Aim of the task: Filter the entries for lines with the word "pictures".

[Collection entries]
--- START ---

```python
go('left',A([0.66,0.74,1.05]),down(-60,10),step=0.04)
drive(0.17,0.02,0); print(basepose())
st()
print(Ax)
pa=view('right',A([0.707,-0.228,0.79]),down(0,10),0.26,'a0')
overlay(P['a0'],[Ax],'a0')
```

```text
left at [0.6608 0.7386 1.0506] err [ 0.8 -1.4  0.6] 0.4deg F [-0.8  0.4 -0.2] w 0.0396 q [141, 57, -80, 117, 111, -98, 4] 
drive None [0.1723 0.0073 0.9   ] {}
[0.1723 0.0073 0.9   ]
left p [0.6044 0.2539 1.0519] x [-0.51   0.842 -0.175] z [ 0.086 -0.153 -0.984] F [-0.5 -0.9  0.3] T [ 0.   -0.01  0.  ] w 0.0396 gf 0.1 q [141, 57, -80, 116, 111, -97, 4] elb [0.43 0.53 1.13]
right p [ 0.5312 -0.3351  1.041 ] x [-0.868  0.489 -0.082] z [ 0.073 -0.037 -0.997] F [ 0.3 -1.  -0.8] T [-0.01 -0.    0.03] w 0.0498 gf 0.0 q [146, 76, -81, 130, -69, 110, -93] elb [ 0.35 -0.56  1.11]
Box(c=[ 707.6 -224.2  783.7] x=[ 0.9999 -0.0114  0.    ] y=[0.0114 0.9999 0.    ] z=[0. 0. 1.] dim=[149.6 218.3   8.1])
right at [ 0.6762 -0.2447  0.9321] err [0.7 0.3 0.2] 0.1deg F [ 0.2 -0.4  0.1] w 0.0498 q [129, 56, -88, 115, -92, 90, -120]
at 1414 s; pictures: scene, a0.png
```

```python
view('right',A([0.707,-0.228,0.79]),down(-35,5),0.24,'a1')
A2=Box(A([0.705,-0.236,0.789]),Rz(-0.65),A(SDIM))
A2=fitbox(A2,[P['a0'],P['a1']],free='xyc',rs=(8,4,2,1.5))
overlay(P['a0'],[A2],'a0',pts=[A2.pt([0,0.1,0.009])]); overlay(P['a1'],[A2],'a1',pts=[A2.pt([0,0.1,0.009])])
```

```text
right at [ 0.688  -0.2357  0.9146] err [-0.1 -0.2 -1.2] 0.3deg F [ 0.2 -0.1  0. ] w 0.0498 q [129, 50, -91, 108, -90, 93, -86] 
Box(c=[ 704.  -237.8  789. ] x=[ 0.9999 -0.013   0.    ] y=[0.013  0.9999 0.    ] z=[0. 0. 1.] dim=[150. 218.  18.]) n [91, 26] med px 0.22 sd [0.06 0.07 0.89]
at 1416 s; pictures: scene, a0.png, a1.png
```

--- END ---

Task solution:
at 1414 s; pictures: scene, a0.png
at 1416 s; pictures: scene, a0.png, a1.png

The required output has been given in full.